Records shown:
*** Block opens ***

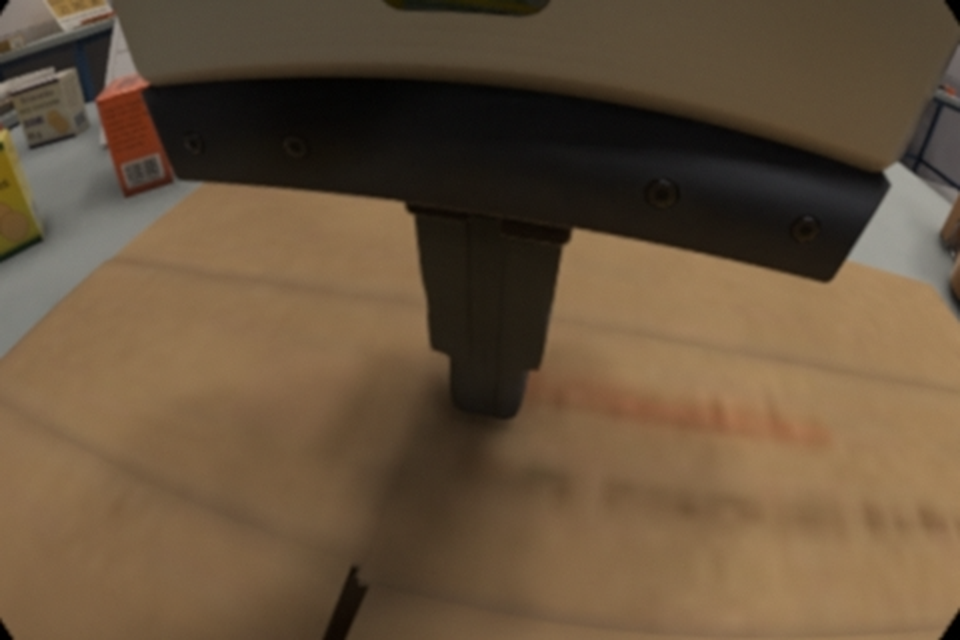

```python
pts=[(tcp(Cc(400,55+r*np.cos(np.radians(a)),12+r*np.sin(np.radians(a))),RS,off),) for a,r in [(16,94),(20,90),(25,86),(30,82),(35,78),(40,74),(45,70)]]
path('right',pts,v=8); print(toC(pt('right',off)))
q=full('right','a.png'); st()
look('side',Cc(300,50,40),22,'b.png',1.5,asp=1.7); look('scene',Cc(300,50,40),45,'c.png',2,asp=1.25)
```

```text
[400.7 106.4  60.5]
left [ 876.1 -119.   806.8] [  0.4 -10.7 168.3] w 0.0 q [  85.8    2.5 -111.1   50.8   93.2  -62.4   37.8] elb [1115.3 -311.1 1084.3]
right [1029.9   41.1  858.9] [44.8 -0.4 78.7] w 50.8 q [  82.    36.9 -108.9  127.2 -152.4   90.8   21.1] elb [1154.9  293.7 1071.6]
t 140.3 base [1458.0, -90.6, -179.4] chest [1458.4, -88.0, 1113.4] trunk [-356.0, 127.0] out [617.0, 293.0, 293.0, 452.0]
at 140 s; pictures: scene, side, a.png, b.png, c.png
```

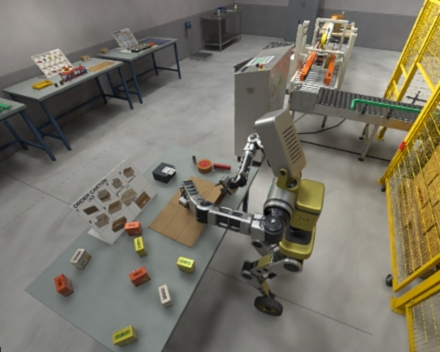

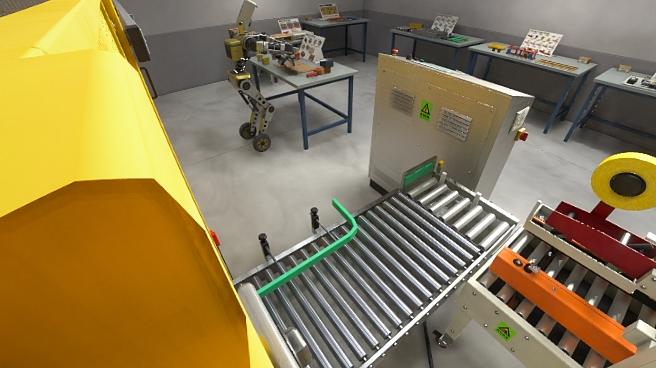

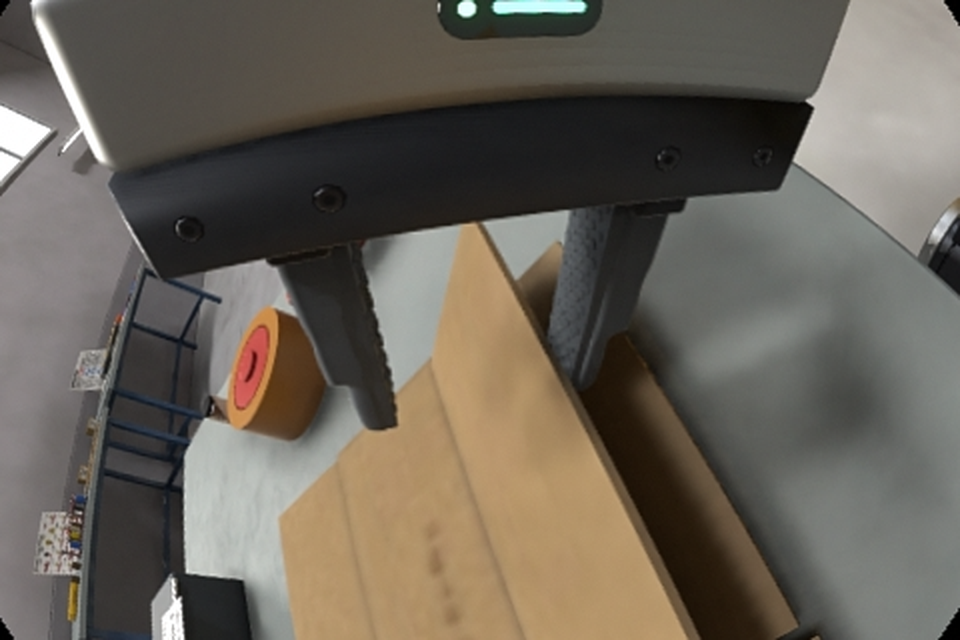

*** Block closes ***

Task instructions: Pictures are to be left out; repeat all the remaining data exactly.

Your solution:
```python
pts=[(tcp(Cc(400,55+r*np.cos(np.radians(a)),12+r*np.sin(np.radians(a))),RS,off),) for a,r in [(16,94),(20,90),(25,86),(30,82),(35,78),(40,74),(45,70)]]
path('right',pts,v=8); print(toC(pt('right',off)))
q=full('right','a.png'); st()
look('side',Cc(300,50,40),22,'b.png',1.5,asp=1.7); look('scene',Cc(300,50,40),45,'c.png',2,asp=1.25)
```

```text
[400.7 106.4  60.5]
left [ 876.1 -119.   806.8] [  0.4 -10.7 168.3] w 0.0 q [  85.8    2.5 -111.1   50.8   93.2  -62.4   37.8] elb [1115.3 -311.1 1084.3]
right [1029.9   41.1  858.9] [44.8 -0.4 78.7] w 50.8 q [  82.    36.9 -108.9  127.2 -152.4   90.8   21.1] elb [1154.9  293.7 1071.6]
t 140.3 base [1458.0, -90.6, -179.4] chest [1458.4, -88.0, 1113.4] trunk [-356.0, 127.0] out [617.0, 293.0, 293.0, 452.0]
at 140 s; pictures: scene, side, a.png, b.png, c.png
```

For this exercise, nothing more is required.